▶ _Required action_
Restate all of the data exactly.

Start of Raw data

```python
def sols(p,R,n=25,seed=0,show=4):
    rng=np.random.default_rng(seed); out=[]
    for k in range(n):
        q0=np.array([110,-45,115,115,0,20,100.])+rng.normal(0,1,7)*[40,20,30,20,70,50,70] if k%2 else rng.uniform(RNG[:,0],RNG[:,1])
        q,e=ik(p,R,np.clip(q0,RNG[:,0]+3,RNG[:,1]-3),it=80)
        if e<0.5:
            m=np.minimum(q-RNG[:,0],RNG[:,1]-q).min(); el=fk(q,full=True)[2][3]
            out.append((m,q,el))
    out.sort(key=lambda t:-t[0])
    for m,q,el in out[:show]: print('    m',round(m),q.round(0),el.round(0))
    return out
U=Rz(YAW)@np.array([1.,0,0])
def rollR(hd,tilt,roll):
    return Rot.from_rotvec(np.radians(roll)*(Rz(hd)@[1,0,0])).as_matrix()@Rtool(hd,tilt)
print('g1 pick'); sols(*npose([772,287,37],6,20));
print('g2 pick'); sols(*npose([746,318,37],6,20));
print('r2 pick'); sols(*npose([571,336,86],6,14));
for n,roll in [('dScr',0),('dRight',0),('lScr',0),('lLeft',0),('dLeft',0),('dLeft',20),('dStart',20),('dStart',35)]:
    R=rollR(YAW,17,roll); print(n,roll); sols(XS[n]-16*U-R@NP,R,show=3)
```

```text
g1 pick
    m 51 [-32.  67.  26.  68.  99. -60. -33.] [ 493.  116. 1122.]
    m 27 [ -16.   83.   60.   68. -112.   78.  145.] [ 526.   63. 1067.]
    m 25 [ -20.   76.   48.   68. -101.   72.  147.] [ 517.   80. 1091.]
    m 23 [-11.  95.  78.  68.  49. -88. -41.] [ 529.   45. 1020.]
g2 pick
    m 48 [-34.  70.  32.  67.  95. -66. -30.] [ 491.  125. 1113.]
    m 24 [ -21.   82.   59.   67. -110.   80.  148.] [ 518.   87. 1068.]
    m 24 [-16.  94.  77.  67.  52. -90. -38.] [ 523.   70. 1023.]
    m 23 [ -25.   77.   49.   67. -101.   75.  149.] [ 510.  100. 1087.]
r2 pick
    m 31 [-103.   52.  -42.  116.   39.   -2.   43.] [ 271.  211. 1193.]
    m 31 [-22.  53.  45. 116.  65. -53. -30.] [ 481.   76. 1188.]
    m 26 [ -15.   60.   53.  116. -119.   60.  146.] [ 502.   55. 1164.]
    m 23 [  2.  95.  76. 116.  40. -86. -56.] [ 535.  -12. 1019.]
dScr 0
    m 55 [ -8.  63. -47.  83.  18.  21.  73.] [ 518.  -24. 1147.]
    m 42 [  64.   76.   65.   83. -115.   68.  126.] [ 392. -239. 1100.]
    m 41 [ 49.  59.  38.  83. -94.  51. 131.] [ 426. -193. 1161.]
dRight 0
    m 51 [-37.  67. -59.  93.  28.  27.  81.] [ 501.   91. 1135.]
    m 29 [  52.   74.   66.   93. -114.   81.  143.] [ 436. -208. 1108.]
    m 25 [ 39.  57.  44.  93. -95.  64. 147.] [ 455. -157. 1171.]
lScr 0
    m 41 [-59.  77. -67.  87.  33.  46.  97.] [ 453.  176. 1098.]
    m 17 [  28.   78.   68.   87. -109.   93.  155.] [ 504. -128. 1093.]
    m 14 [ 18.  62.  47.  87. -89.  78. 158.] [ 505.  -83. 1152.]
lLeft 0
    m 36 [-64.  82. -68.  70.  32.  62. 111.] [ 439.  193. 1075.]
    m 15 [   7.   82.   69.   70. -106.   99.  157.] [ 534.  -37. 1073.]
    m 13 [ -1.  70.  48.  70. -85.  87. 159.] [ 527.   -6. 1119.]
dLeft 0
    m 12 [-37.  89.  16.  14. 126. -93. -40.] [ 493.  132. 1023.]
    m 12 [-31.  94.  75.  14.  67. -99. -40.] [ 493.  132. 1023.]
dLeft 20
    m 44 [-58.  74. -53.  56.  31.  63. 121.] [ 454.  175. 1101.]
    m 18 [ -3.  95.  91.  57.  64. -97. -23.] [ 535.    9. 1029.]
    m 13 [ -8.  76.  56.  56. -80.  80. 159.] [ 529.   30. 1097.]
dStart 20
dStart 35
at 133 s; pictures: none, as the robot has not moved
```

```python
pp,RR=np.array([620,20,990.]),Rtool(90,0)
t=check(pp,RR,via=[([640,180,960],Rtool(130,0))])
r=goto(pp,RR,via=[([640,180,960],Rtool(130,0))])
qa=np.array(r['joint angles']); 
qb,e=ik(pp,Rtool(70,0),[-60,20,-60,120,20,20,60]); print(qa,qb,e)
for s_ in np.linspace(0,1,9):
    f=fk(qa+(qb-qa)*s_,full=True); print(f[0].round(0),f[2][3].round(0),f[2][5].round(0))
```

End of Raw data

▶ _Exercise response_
```python
def sols(p,R,n=25,seed=0,show=4):
    rng=np.random.default_rng(seed); out=[]
    for k in range(n):
        q0=np.array([110,-45,115,115,0,20,100.])+rng.normal(0,1,7)*[40,20,30,20,70,50,70] if k%2 else rng.uniform(RNG[:,0],RNG[:,1])
        q,e=ik(p,R,np.clip(q0,RNG[:,0]+3,RNG[:,1]-3),it=80)
        if e<0.5:
            m=np.minimum(q-RNG[:,0],RNG[:,1]-q).min(); el=fk(q,full=True)[2][3]
            out.append((m,q,el))
    out.sort(key=lambda t:-t[0])
    for m,q,el in out[:show]: print('    m',round(m),q.round(0),el.round(0))
    return out
U=Rz(YAW)@np.array([1.,0,0])
def rollR(hd,tilt,roll):
    return Rot.from_rotvec(np.radians(roll)*(Rz(hd)@[1,0,0])).as_matrix()@Rtool(hd,tilt)
print('g1 pick'); sols(*npose([772,287,37],6,20));
print('g2 pick'); sols(*npose([746,318,37],6,20));
print('r2 pick'); sols(*npose([571,336,86],6,14));
for n,roll in [('dScr',0),('dRight',0),('lScr',0),('lLeft',0),('dLeft',0),('dLeft',20),('dStart',20),('dStart',35)]:
    R=rollR(YAW,17,roll); print(n,roll); sols(XS[n]-16*U-R@NP,R,show=3)
```

```text
g1 pick
    m 51 [-32.  67.  26.  68.  99. -60. -33.] [ 493.  116. 1122.]
    m 27 [ -16.   83.   60.   68. -112.   78.  145.] [ 526.   63. 1067.]
    m 25 [ -20.   76.   48.   68. -101.   72.  147.] [ 517.   80. 1091.]
    m 23 [-11.  95.  78.  68.  49. -88. -41.] [ 529.   45. 1020.]
g2 pick
    m 48 [-34.  70.  32.  67.  95. -66. -30.] [ 491.  125. 1113.]
    m 24 [ -21.   82.   59.   67. -110.   80.  148.] [ 518.   87. 1068.]
    m 24 [-16.  94.  77.  67.  52. -90. -38.] [ 523.   70. 1023.]
    m 23 [ -25.   77.   49.   67. -101.   75.  149.] [ 510.  100. 1087.]
r2 pick
    m 31 [-103.   52.  -42.  116.   39.   -2.   43.] [ 271.  211. 1193.]
    m 31 [-22.  53.  45. 116.  65. -53. -30.] [ 481.   76. 1188.]
    m 26 [ -15.   60.   53.  116. -119.   60.  146.] [ 502.   55. 1164.]
    m 23 [  2.  95.  76. 116.  40. -86. -56.] [ 535.  -12. 1019.]
dScr 0
    m 55 [ -8.  63. -47.  83.  18.  21.  73.] [ 518.  -24. 1147.]
    m 42 [  64.   76.   65.   83. -115.   68.  126.] [ 392. -239. 1100.]
    m 41 [ 49.  59.  38.  83. -94.  51. 131.] [ 426. -193. 1161.]
dRight 0
    m 51 [-37.  67. -59.  93.  28.  27.  81.] [ 501.   91. 1135.]
    m 29 [  52.   74.   66.   93. -114.   81.  143.] [ 436. -208. 1108.]
    m 25 [ 39.  57.  44.  93. -95.  64. 147.] [ 455. -157. 1171.]
lScr 0
    m 41 [-59.  77. -67.  87.  33.  46.  97.] [ 453.  176. 1098.]
    m 17 [  28.   78.   68.   87. -109.   93.  155.] [ 504. -128. 1093.]
    m 14 [ 18.  62.  47.  87. -89.  78. 158.] [ 505.  -83. 1152.]
lLeft 0
    m 36 [-64.  82. -68.  70.  32.  62. 111.] [ 439.  193. 1075.]
    m 15 [   7.   82.   69.   70. -106.   99.  157.] [ 534.  -37. 1073.]
    m 13 [ -1.  70.  48.  70. -85.  87. 159.] [ 527.   -6. 1119.]
dLeft 0
    m 12 [-37.  89.  16.  14. 126. -93. -40.] [ 493.  132. 1023.]
    m 12 [-31.  94.  75.  14.  67. -99. -40.] [ 493.  132. 1023.]
dLeft 20
    m 44 [-58.  74. -53.  56.  31.  63. 121.] [ 454.  175. 1101.]
    m 18 [ -3.  95.  91.  57.  64. -97. -23.] [ 535.    9. 1029.]
    m 13 [ -8.  76.  56.  56. -80.  80. 159.] [ 529.   30. 1097.]
dStart 20
dStart 35
at 133 s; pictures: none, as the robot has not moved
```

```python
pp,RR=np.array([620,20,990.]),Rtool(90,0)
t=check(pp,RR,via=[([640,180,960],Rtool(130,0))])
r=goto(pp,RR,via=[([640,180,960],Rtool(130,0))])
qa=np.array(r['joint angles']); 
qb,e=ik(pp,Rtool(70,0),[-60,20,-60,120,20,20,60]); print(qa,qb,e)
for s_ in np.linspace(0,1,9):
    f=fk(qa+(qb-qa)*s_,full=True); print(f[0].round(0),f[2][3].round(0),f[2][5].round(0))
```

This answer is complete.